Но, конечно, и его сердце содрогнулось, когда в газетах появилась краткая, отчаянная депеша князя Горчакова государю о сдаче Севастополя. «Весть о падении Севастополя – здесь страшно поразила всех, – писал в те дни из Москвы Боткин. – Все ходят словно под обаянием кошмара»[365]
. Грановский признавался Кавелину, что плакал, получив это известие: «А какие новые утраты и позоры готовит нам будущее»[366].В такие минуты любой чувствовал себя русским и патриотом. Оказавшись в Крыму спустя пять лет, Островский писал друзьям: «Был в несчастном Севастополе. Без слез этого города видеть нельзя, в нем положительно не осталось камня на камне. Когда вы подъезжаете с моря, вам представляется большой каменный город в превосходной местности, подъезжаете ближе – и видите труп без всякой жизни. Я осматривал бастионы, траншеи, был на Малаховом кургане, видел все поле битвы; моряк, капитан нашего парохода, ходил со мной и передавал мне все подробности, так что я видел перед собой всю эту бойню». Садовскому он послал в письме цветок, который сорвал на Малаховом кургане: «…он вырос на развалинах башни и воспитан русской кровью»[367]
.Но рядом с горечью поражения и восхищением храбростью защитников Севастополя жило острое чувство отрезвления. Все больше людей понимало, что только несчастливая война могла избавить Россию от лжи, накопившейся за тридцатилетие николаевского царствования.

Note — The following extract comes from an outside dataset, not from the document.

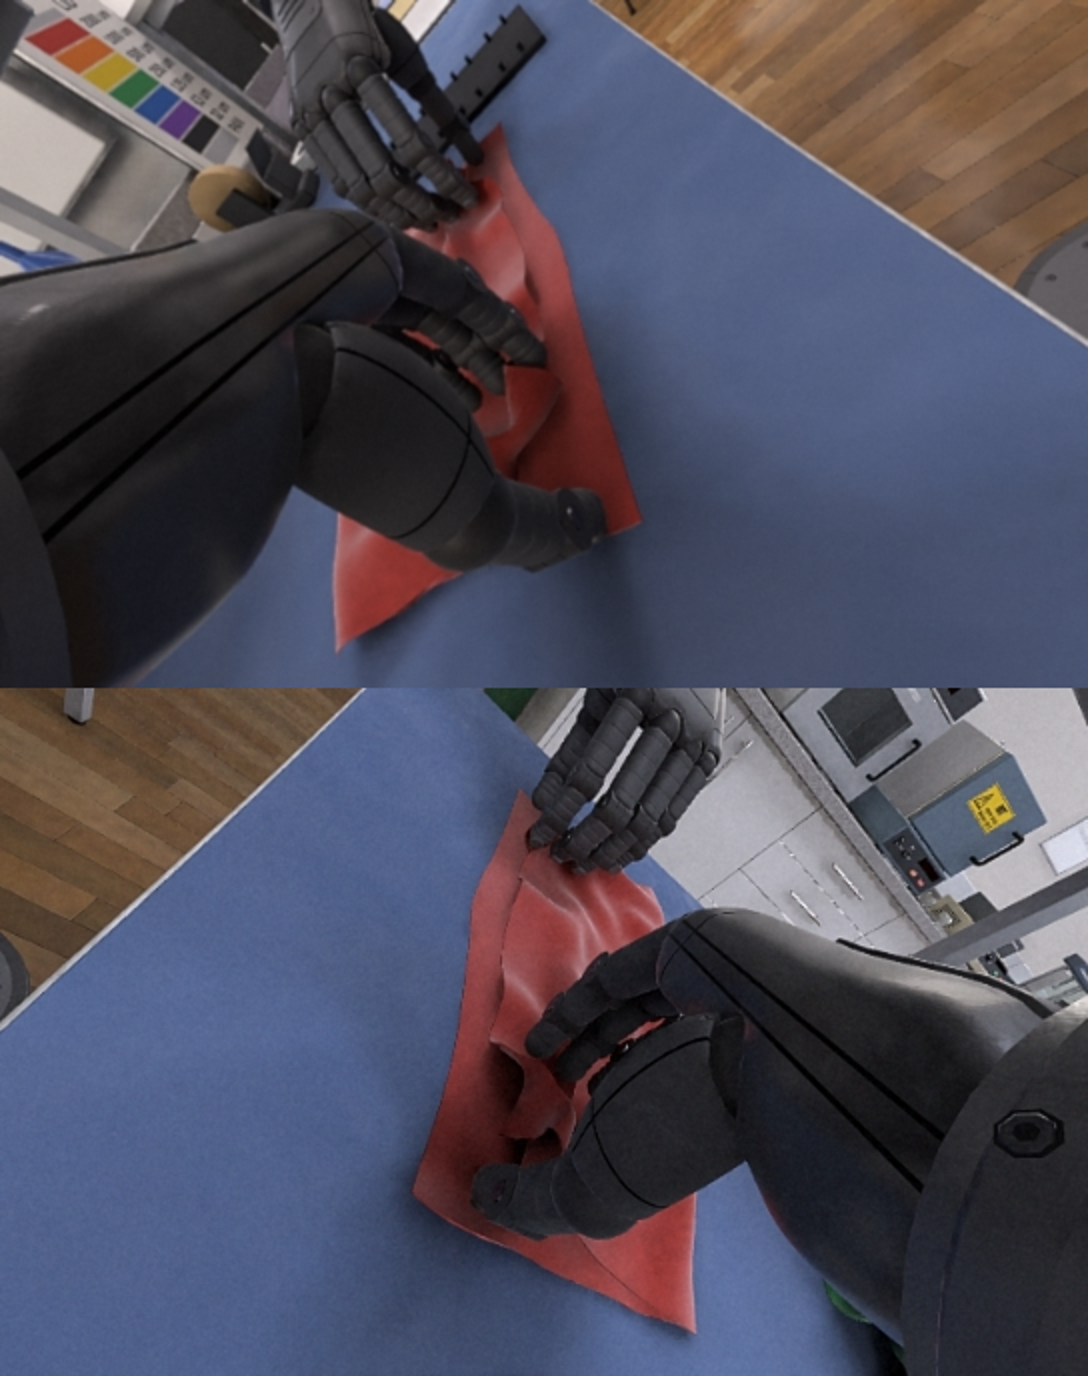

Успех в войне лишь укрепил бы казарменную систему – так рассуждал теперь не один Шумский. Страна терпела непривычный военный позор, патриотическое чувство было унижено. Перемены становились неизбежны.
Придавленное как могильной плитой жестокой волей самодержца, русское образованное общество еще накануне войны переживало мерзейшую скуку и апатию, которую не сразу развеял и гром севастопольских пушек. «Брат Огарев, очень скучно и досадно, – писал накануне войны поэту его друг С. И. Астраков. – Черт знает что, кажется, теперь сделал, а ничего нельзя… Черт знает, когда это все будет похоже на что-нибудь». И в другом письме, спустя полгода: «Ты говоришь, что скучно до смерти, а я даже и этого не могу сказать, уж хоть было скучно до смерти, так это бы было хорошо, – по крайней мере умереть бы, да и концы в воду – а то и этого-то нет – скучно, а живешь и смерти нет»[368]
.В пору несчастной войны литературные разговоры в гостиных все чаще сменялись вистом и штоссом, графиня Ростопчина увлеклась верчением столов и обнаружила в себе сильного медиума. «Москва совершенно мертва в этом году; здесь играют в карты более чем когда-либо…» – сообщала Софья Энгельгардт Дружинину в январе 1855 года[369]
. Пали тиражи всех журналов. Ввели военное обучение студентов: ставили их во фрунт и заставляли маршировать в университетском дворике. Былая самостоятельность, студенческая вольница времен молодости Островского уплыли в легендарное прошлое.Хотелось стряхнуть все это с себя как дурной сон, зажить иной, разумной, полной широких интересов жизнью. Все изверились и откладывали в сторону «Московские ведомости», которые каждый день писали про одни победы и подвиги и обещали, что «мы еще Европе покажем».
Островский, даже если отчетливо это не формулировал, здравым и прямым умом своим понимал: надоела общая продажность и неразбериха, трубные манифесты, хвастовство газет, виктории, виктории на бумаге, новые успехи едва ль не каждый день, а в результате военный разгром. Вывод, какой он делал для себя как человек и художник:
Крупную поддержку себе и своим чувствам он нашел в очерках из Севастополя молодого графа Толстого, писавшего не о громе побед и барабанной музыке, а о крови, страданиях, страшных госпиталях, волчком крутящихся бомбах, о будничности смерти и жалком тщеславии штабных офицеров даже на пороге ее.
«Вчера вечером, – писал Писемский из Петербурга Островскому 26 июля 1855 года, – слушал я новый очерк Толстого “Июльская ночь в Севастополе” (т. е. Штурм). Ужас овладевает, волосы становятся дыбом от одного только воображения того, что делается там. Статья написана до такой степени безжалостно-честно, что тяжело становится читать. Прочти ее непременно!»[370]
Островский, конечно, читал эти очерки и тоже восхищался молодым офицером, печатавшимся в «Современнике». Толстой отважно заявил, что героя в обычном смысле нет в его рассказе. «Герой же моей повести, которого я люблю всеми силами души и которого старался воспроизвести во всей красоте его и который всегда был, есть и будет прекрасен, – правда». И эти дорогие Островскому слова донеслись из самого пекла, с четвертого бастиона, оттуда же, откуда шли казенные реляции о подвигах и брели раненые, изувеченные солдаты.